Monday, August 3, 2009

Weekly markets analysis for week ending 07 august 09


If one remembers the news letter during last week of may, it was mentioned that during odd years, june month had always made a higher high than the may month and july month was even higher than june month. Although nifty failed to breach the june highs of 4693,cleaner index the sensex decisively breached the june highs of 15600 to move up till 15733 to close at 15670.it is just a matter of time only for nifty to breach june highs to move up further. As per statistical data from 1997 till 2009, although this month of august also is likely to be a +ve month being an odd year of 2009 one needs to be a bit cautious during the later part of august.
Most of the world markets are on the up move having breached their earlier highs of 2009 during last week. Dow having breached the critical level of 9175 on an intraday basis has not yet been able to close above it. On friday it closed at 9171 & most likely will breach it decisively very shortly to move higher up to breach the next critical level of 9711 to move towards the magic 10000 levels in coming months. However there will be many heart breaking mid week or week end falls in dow to trim the other world indices who are becoming bulkier day by day. However markets will move up & up only over the long term with routine corrections in between.
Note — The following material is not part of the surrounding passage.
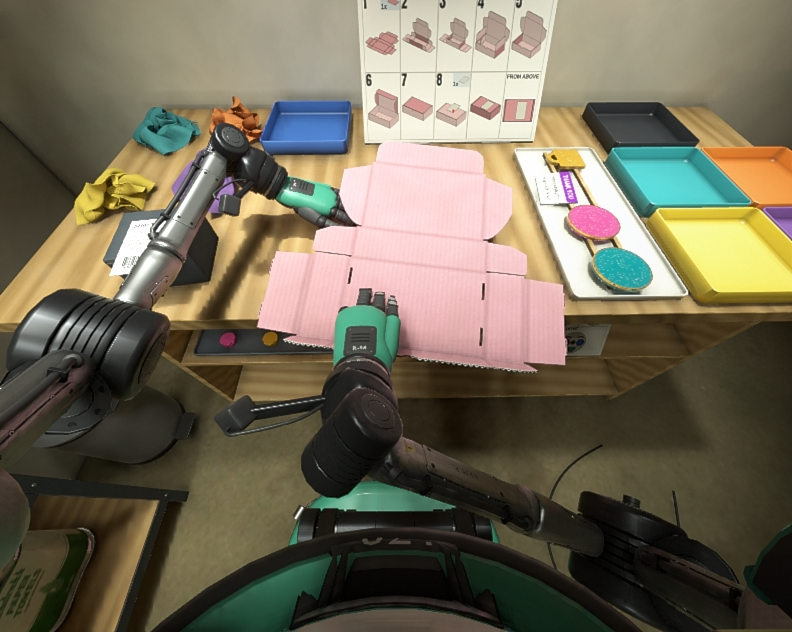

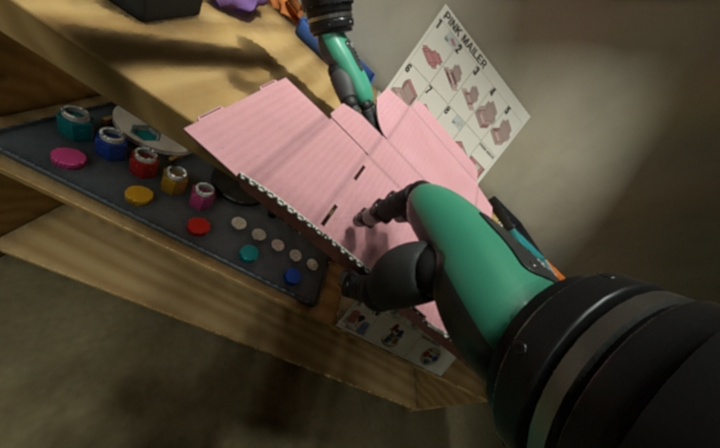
The only threat looming large over the markets is the likely hood of a mid august crash to be induced by astrological factors. Although similar sinister planetary links between sun, jupiter, saturn, neptune & rahu have created havoc in stock markets earlier that delivered lethal blow to the stock markets, yet there are a number of occasions when almost similar planetary links have pardoned the stock markets with just a minor blip. In fact moon & sweet venus not forming a nexus with the sinister combination may mitigate the severity to a large extent. So, let us hope for he best and assume that the few days from second week of august till end third week of august pass off smoothly with just normal corrections.
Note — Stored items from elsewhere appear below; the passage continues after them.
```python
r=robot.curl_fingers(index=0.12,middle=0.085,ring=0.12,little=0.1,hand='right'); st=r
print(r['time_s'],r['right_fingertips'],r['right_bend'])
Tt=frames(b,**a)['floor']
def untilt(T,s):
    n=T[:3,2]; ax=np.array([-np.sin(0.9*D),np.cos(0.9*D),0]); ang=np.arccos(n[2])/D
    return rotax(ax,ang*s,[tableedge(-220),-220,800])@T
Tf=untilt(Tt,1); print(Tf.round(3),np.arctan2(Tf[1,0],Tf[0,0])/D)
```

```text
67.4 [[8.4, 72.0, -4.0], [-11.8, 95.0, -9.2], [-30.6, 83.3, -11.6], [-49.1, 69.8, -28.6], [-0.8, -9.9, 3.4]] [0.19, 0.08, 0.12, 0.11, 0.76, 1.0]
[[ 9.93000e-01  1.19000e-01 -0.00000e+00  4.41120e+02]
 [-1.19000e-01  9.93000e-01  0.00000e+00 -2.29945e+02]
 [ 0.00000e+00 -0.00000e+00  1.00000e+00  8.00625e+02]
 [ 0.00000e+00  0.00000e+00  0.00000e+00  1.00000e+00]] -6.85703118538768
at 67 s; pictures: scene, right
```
Last friday, sensex making a new high for 2009 after crossing june highs of 15600 to reach 15733 without nifty making it to new yearly highs looks a bit fishy for all those who feel that since sensex has made it nifty should make it. This is is the real bull trap set up for nifty f & o traders who were half jolted when nifty crashed intraday on friday to sub 4500 levels to move up at the end of the day. Although nifty will ultimately cross the yearly highs of 4693,but not without more such intraday jolts. In any case, nifty having decisively crossed & closed above the critical levels of 4480 & 4538, most likely will move to much higher levels in coming days grappling with minor corrections in between. A decisive close above the critical level of 4693 with volume may infuse new hopes for the bulls.